Photo: Zena Athumani, a member of the Kisanga Village Executive Committee, registering details of families which have qualified for the cash handouts as part of Social Safety Net Project run by TASAF. Credit: Edwin Mkendo - Photo: 2019

World Bank’s Cash Handouts Lift Tanzanians from Poverty

By Kizito Makoye

KILOSA, Tanzania (IDN) – Hidaya Juma looks gaunt and weary. Her sun-parched skin and tattered clothes tell it all. She is poor.

Juma, a 43-year-old single mother of four, who lives in Kisanga village, Kilosa district, in Tanzania’s eastern Morogoro region, lives in a mud-walled house that is prone to flooding.

Her 19-year-old daughter Zubeda shares a dusty bedroom with two siblings. Juma sleeps in the other room with two of her children, aged nine and six.

An old-fashioned iron bed stands in the middle of the room. Strings of black soot hang from the dirty roof while a hungry dog barks.

“I am tired of living in poverty, I want to start a new life,” said Juma with a grin.

However, Juma is now one of many of the village’s residents who have qualified to receive cash handouts as part of the national government’s efforts to lift families out of poverty.

While the UN Sustainable Development Goals (SDGs) call for ending poverty in all its forms by2030, eradicating poverty remains one of the greatest challenges facing humanity.
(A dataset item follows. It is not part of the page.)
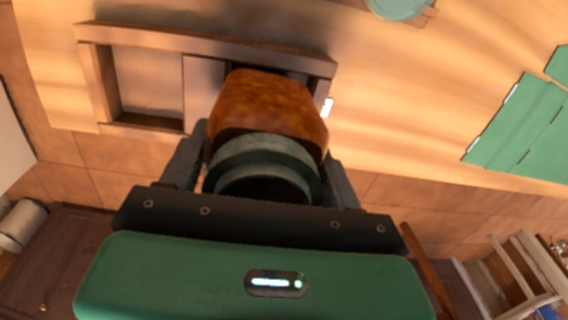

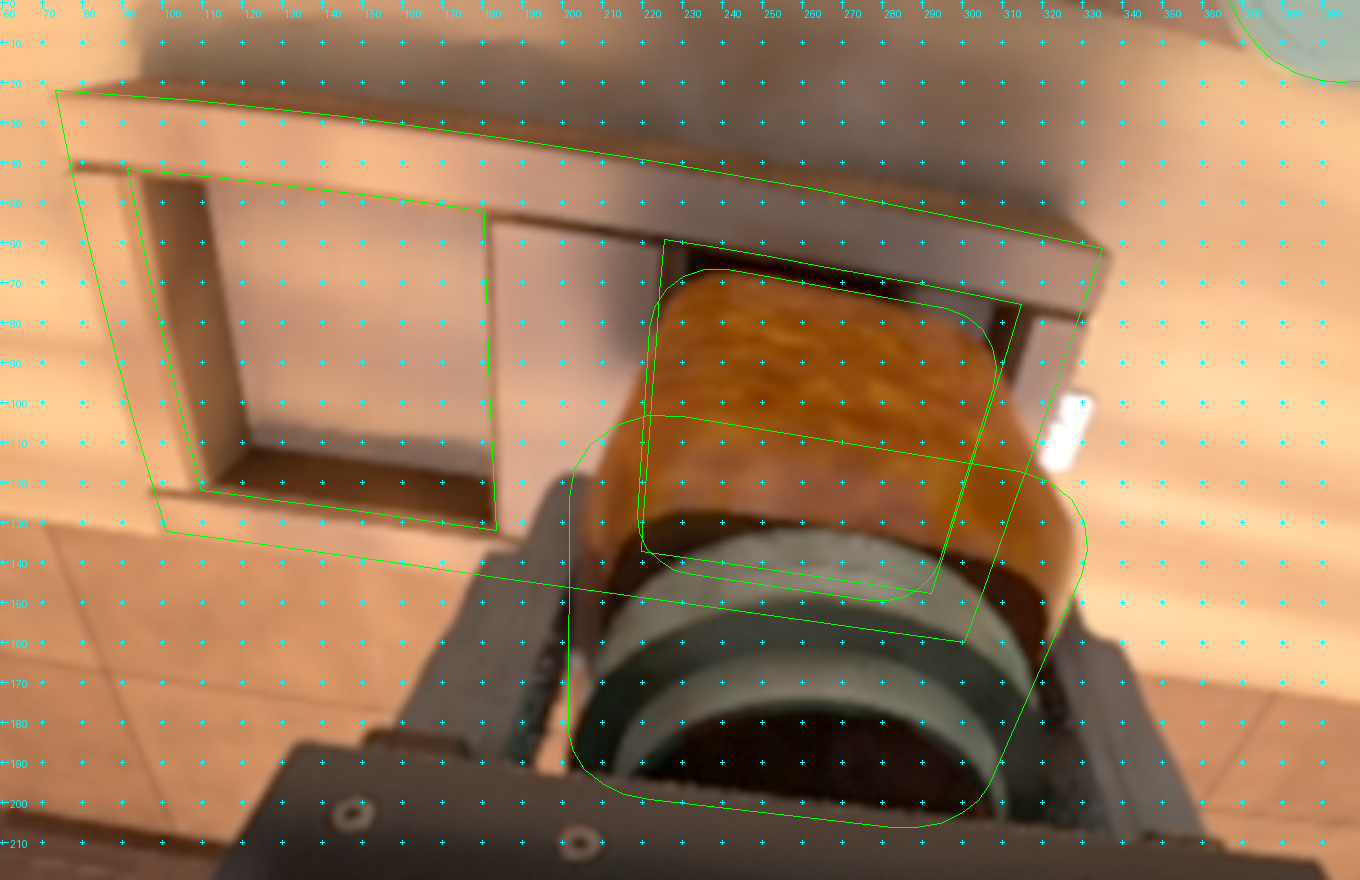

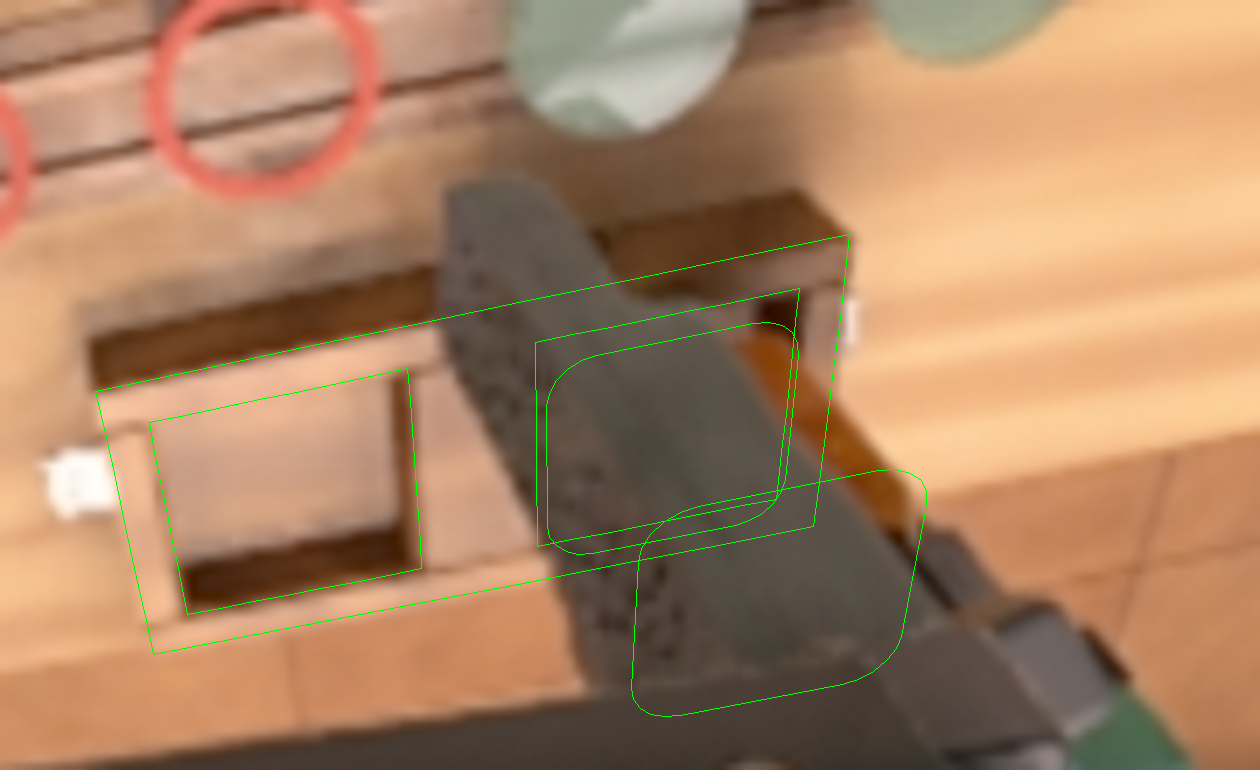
Although the number of people living in extreme poverty significantly dropped between 1990 and 2015, too many are still struggling for the most basic human needs.

As of 2015, about 736 million people worldwide were still living on less than 1.90 dollars a day, with many lacking food, clean drinking water and sanitation. According to the United Nations, women are more likely to be poor because they have less paid work, education and own less property.
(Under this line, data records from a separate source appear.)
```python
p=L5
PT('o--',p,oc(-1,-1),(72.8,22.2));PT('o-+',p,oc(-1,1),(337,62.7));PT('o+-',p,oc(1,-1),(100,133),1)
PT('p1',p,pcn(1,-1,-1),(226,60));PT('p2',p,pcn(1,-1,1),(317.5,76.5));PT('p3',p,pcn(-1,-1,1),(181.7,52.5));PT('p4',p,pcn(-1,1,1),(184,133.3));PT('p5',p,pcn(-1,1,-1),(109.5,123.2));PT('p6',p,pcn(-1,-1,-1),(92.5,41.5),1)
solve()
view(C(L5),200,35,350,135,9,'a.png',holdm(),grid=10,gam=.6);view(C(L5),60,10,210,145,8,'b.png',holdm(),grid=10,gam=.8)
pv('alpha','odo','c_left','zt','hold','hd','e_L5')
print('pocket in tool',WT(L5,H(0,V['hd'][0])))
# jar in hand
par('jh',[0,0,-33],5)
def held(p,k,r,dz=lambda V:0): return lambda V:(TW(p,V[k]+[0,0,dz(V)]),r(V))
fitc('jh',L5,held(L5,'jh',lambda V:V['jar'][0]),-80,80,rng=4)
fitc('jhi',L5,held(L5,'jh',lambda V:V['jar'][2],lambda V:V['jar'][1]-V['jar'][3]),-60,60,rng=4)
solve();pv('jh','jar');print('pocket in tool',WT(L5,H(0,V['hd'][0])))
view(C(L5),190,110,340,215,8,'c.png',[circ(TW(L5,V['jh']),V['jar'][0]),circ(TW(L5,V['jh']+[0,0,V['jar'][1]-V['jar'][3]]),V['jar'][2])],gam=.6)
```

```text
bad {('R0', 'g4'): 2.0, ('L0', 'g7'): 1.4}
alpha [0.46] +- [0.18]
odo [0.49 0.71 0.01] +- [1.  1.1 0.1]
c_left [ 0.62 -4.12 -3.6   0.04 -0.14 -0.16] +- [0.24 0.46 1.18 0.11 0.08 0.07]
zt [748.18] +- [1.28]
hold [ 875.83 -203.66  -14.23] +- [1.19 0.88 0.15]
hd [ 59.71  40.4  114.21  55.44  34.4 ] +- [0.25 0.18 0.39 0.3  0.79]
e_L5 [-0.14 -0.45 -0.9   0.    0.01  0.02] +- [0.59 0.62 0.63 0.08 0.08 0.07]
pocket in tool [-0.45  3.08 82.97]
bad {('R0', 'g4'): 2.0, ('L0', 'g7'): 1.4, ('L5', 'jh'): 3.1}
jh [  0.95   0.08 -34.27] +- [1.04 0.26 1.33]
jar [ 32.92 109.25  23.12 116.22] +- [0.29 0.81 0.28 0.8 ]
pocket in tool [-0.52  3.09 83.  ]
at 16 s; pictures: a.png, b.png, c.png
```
Across Africa, evidence suggests that cash transfer programmes such as those being implemented in Tanzania are effective tools for improving the quality of life of poor people.
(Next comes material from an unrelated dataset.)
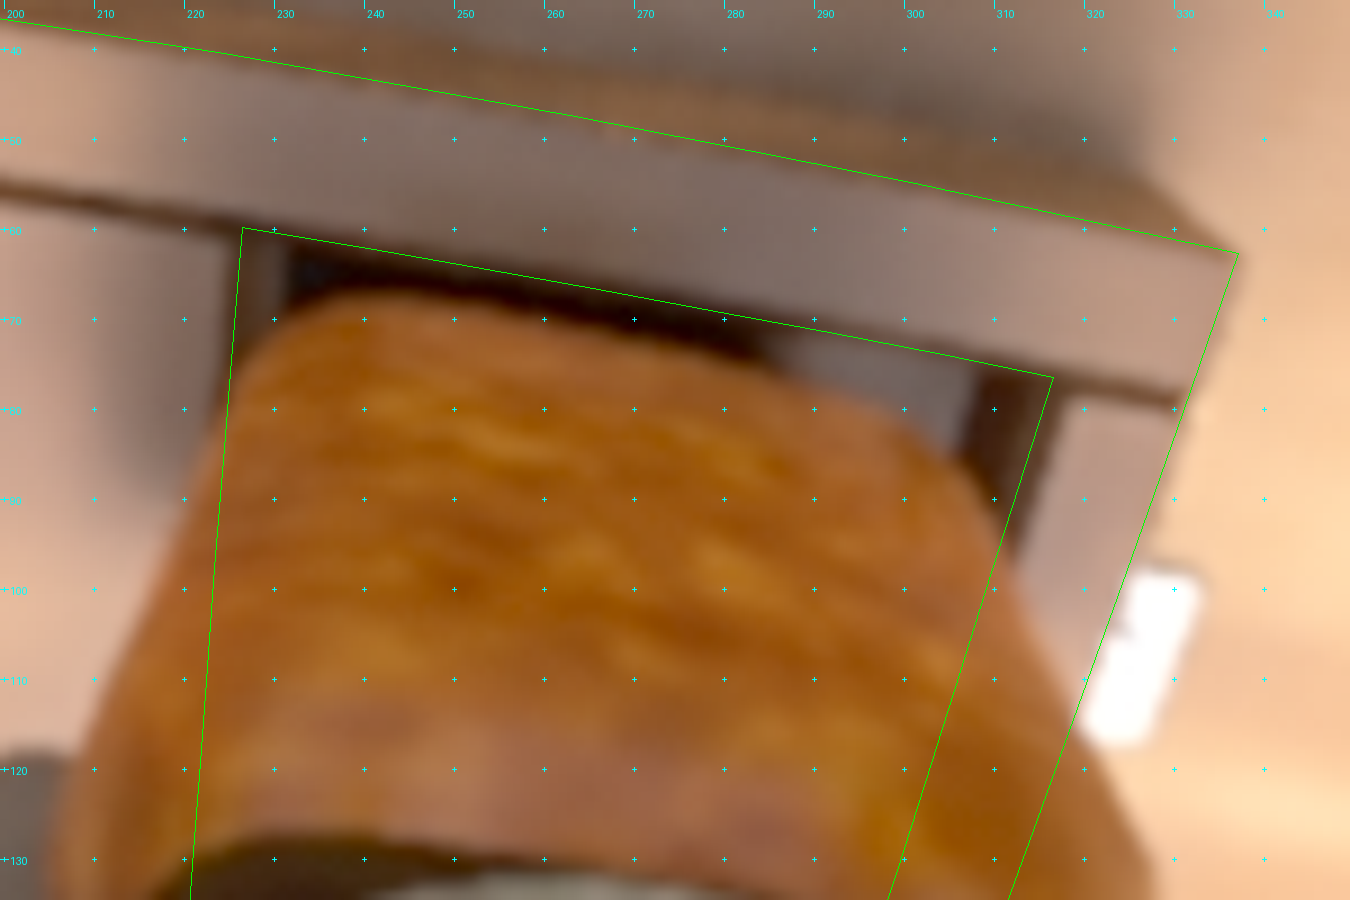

A 2013 World Bank study, for example, showed that Tanzania’s cash handout programme substantially reduced income poverty among women and children, and improved their welfare.

The World Bank has been engaging with the Tanzanian government on a range of policy issues and has now agreed financing for the country’s Productive Social Safety Net project which is being implemented by the Tanzania Social Action Trust Fund (TASAF).

A 450-million-dollar initiative under the project, funded by the World Bank and signed in October 2019, seeks to improve food consumption, health care and people’s livelihoods, in addition to increasing the enrolment of children in primary and secondary school education.

“I am very happy to take part in this programme, I believe it’s an important step in my life and for the future of my children,” Juma said happily.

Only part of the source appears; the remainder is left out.